Sunday 22 November 2020

Scottish judges rule Lockerbie documents will remain secret

[This is the headline over a report in today's edition of The Observer. It reads in part:]

Scotland’s most senior judges have upheld a secrecy order signed by the foreign secretary, Dominic Raab, to withhold intelligence documents believed to implicate a Palestinian terror group in the Lockerbie bombing.

Lawyers acting for the family of Abdelbaset al-Megrahi, the Libyan convicted of the bombing, believe the documents are central to a fresh appeal against his conviction which starts on Tuesday and had urged the court to release them.

The appeal has been lodged by Megrahi’s son, Ali Abdulbaset al-Megrahi, in what is believed to be the first posthumous miscarriage of justice case in Scottish legal history. Megrahi died of cancer in Tripoli in 2012 after being released from prison on compassionate grounds.

The documents are thought to have been sent by King Hussein of Jordan to the UK government after Pan Am Flight 103 was blown up over the town of Lockerbie on December 1988, killing all 259 passengers and crew, and 11 townspeople.

The documents are believed to allege that a Jordanian intelligence agent within the Popular Front for the Liberation of Palestine-General Command (PFLP-GC), called Marwan Khreesat, made the bomb. Critics of Megrahi’s 2001 conviction believe the PFLP-GC carried out the attack on behalf of the Tehran regime in revenge for the destruction of an Iranian airliner by the US warship the USS Vincennesa in July 1988, but this was covered up in order to implicate Libya.

In August, Raab signed a public interest immunity certificate to keep the documents secret. In 2008 the then foreign secretary, David Miliband, also refused to release the papers ahead of Megrahi’s second appeal, later abandoned in the belief he would be released early from prison.

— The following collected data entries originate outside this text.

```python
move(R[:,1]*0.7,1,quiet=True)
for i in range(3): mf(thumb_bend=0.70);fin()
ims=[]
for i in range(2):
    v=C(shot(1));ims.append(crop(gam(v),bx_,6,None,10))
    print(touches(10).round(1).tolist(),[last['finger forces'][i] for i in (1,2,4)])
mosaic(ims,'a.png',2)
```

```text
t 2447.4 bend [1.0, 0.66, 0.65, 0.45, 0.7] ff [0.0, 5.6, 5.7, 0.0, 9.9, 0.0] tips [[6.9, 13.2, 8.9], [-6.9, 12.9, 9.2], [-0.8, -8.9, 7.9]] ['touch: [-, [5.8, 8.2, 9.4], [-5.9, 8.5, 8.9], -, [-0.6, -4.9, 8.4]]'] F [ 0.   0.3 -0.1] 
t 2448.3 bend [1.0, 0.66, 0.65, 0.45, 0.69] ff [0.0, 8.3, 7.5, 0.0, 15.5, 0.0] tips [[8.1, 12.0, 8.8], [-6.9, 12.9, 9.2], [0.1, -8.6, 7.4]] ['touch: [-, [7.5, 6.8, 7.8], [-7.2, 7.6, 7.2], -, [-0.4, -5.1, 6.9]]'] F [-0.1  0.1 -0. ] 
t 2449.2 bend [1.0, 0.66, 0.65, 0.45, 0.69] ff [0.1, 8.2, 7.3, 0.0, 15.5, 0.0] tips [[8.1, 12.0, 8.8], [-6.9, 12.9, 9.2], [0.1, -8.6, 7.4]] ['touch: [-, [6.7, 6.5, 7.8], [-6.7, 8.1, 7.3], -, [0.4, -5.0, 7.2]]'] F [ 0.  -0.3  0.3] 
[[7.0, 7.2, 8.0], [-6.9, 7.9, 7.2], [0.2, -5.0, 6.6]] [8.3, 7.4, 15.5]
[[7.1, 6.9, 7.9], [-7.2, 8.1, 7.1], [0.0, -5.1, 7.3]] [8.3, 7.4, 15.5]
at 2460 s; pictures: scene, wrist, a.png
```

In a ruling issued late on Friday, Scotland’s most senior judge, Lord Carloway, the lord justice general, said the court had upheld Raab’s order signed in August, after studying the papers in a secret hearing earlier this month, even though the foreign secretary agreed the documents are relevant to the appeal.

“His clear view is [it] would cause real harm to the national security of the UK because it would damage counter-terrorism liaison and intelligence gathering between the UK and other states,” Carloway said, referring to Raab’s submission. “The documents had been provided in confidence to the government. Their disclosure would reduce the willingness of the state, which produced the documents, to confide information and to co-operate with the UK.”

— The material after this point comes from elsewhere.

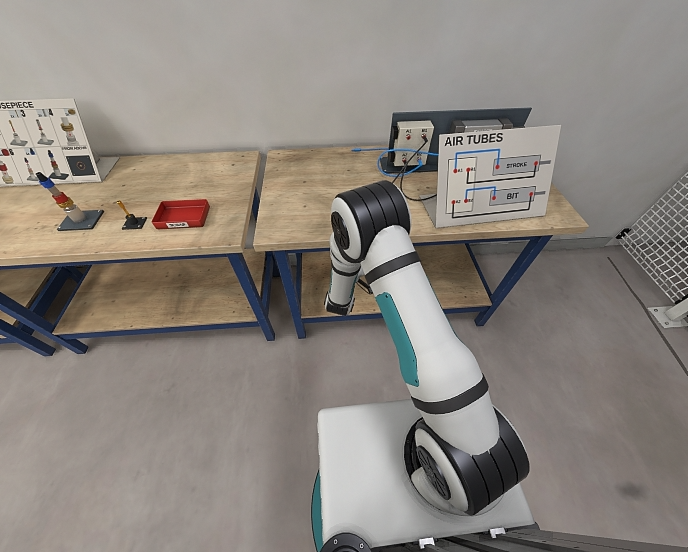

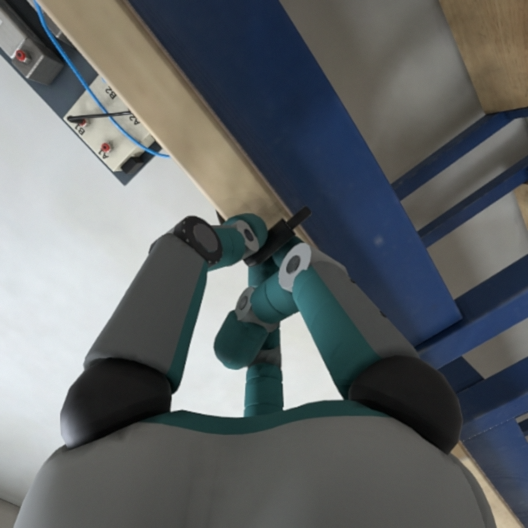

To the disappointment of the Megrahis’ lawyers, Carloway sided with the UK government by arguing much of the material in the secret documents was known to Megrahi’s defence team at his trial in the Netherlands in 2000-01, as were claims about Khreesat’s role, even though the Jordanian cables were withheld from his lawyers.

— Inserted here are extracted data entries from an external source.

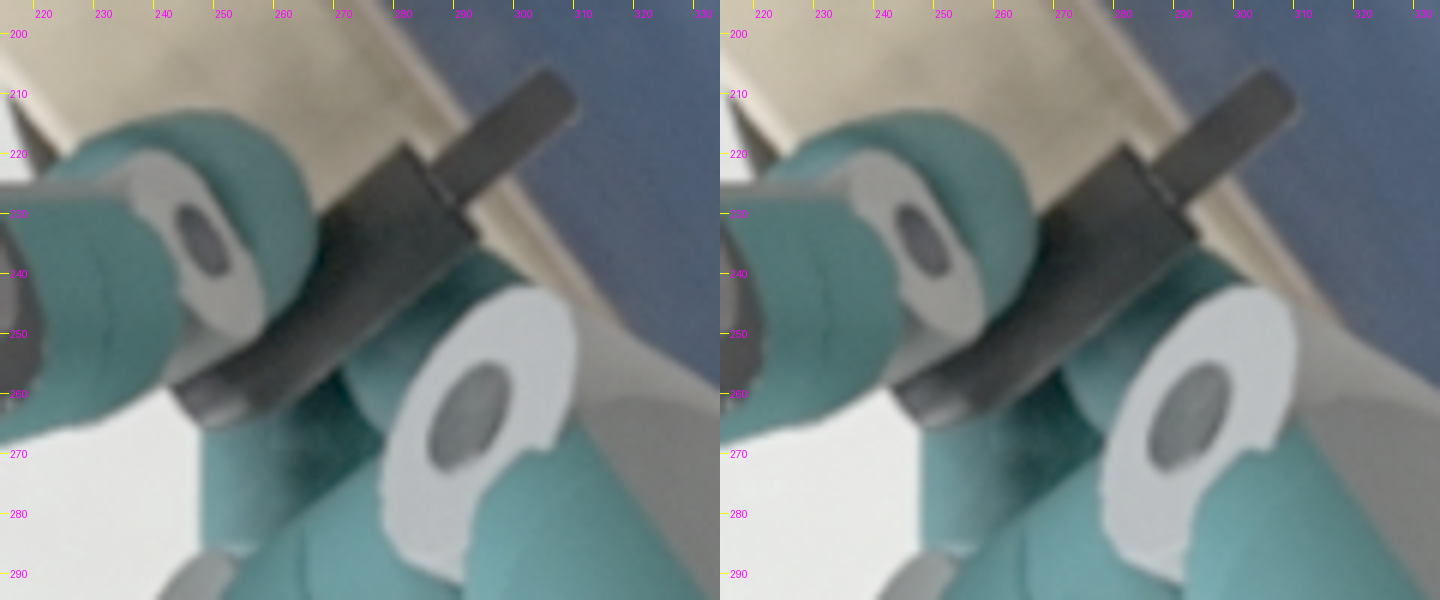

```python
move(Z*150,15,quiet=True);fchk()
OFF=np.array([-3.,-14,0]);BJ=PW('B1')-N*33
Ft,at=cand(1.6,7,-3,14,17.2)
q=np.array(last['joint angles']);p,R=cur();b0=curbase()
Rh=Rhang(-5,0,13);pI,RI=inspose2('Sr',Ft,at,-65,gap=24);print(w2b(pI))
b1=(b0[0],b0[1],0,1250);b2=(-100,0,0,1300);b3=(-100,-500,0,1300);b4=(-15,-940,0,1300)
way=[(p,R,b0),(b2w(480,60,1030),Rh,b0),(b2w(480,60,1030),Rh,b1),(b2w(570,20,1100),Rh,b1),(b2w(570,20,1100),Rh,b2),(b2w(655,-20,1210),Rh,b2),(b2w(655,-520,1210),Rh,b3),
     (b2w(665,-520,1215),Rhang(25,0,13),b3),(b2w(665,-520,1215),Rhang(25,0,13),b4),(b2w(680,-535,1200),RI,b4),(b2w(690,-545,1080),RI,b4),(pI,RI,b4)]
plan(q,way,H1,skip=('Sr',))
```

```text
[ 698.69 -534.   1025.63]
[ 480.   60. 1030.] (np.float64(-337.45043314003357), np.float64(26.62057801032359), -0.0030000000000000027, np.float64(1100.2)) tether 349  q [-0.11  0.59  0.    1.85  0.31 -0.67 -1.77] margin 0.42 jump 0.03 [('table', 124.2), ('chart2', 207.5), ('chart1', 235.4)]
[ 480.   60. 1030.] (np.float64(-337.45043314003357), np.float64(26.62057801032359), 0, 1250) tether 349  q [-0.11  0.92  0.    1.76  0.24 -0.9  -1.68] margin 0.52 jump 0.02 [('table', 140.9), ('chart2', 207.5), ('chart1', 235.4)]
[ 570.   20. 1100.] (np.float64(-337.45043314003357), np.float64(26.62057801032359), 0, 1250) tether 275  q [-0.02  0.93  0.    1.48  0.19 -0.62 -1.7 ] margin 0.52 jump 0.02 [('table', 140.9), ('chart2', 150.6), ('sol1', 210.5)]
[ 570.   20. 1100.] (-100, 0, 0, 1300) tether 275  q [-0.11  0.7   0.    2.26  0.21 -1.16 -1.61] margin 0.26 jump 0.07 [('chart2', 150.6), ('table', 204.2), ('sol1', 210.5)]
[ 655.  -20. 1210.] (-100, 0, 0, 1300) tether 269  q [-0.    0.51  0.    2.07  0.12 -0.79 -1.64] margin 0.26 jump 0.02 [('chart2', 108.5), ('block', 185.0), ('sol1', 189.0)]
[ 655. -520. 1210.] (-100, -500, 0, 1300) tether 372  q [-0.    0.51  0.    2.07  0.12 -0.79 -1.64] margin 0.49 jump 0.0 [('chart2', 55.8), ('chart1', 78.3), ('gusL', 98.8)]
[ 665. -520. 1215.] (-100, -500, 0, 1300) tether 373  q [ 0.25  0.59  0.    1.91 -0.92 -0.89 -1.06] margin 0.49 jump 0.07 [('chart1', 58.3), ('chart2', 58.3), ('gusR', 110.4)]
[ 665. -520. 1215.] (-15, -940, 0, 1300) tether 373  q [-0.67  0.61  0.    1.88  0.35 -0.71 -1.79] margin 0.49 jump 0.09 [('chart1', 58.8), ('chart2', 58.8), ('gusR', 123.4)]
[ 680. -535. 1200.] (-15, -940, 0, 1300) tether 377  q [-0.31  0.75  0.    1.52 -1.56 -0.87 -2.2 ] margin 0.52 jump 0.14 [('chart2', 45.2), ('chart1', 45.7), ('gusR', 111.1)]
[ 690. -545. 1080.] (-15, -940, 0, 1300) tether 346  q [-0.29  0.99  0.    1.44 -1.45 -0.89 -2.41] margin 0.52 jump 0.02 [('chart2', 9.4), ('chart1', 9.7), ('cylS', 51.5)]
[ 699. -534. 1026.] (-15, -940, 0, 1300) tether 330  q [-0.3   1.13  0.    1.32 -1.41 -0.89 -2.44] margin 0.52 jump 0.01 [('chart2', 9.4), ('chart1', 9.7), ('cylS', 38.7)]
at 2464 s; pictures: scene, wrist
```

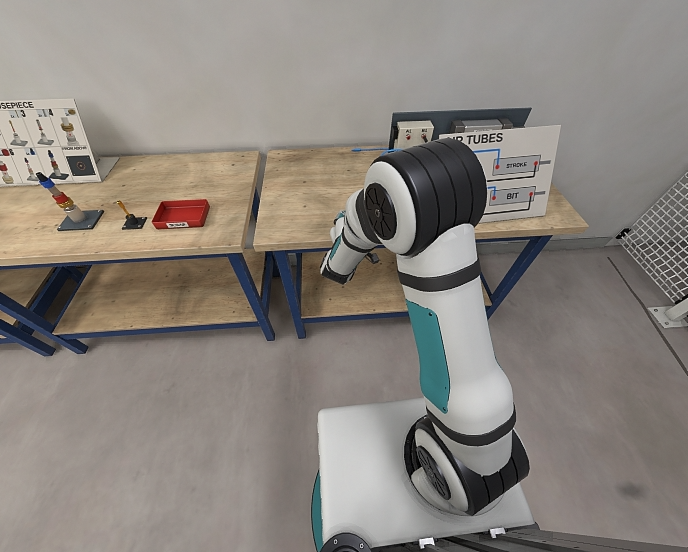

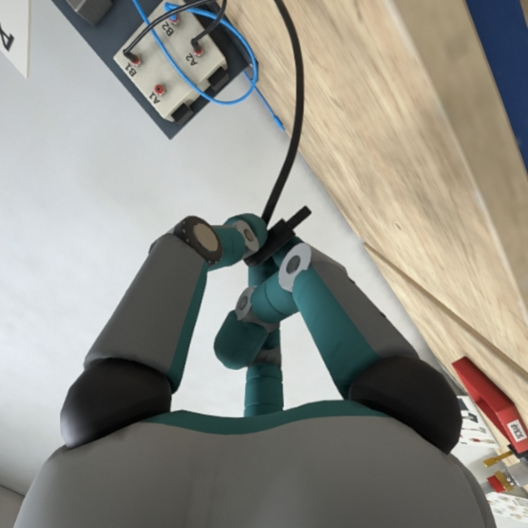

The Megrahi family lawyers insist the documents could have opened up significant new lines of inquiry and helped prove Megrahi’s innocence if they had been released before his trial. Megrahi tried to incriminate the PFLP-GC in the bombing.

The Scottish government’s lawyers, who are on the UK government side in opposing the appeal, told Carloway they believed the documents should be disclosed.

The new appeal hearing was ordered after the Scottish Criminal Cases Review Commission decided Megrahi’s conviction was arguably a miscarriage of justice, because of significant discrepancies in the evidence of the Crown’s key witness, a Maltese shopkeeper called Tony Gauci, who alleged Megrahi had bought clothes put in the suitcase bomb.

The SCCRC also said the Crown had failed to disclose Gauci and his brother were offered reward payments totalling $3m for testifying. Given that evidence, no reasonable jury would have convicted Megrahi, and his rights to a fair trial under article 6 of the European Convention on Human Rights had been breached. [RB: Non-disclosure of the payment offer to the Gaucis is not the principal basis of the contention that no reasonable jury would have convicted.]

The commission found the Jordanian documents were hearsay and had not come from a primary source. That contradicts a previous ruling by the SCCRC. In 2007, with different commissioners involved in the case, it had decided the Jordanian documents did raise questions about the safety of Megrahi’s conviction when it recommended an appeal.

With that hearing under way in August 2009, Megrahi abandoned his case after it emerged he had cancer. “He did so at least partly because he thought that by doing so his prospects of compassionate release would be increased,” the court said.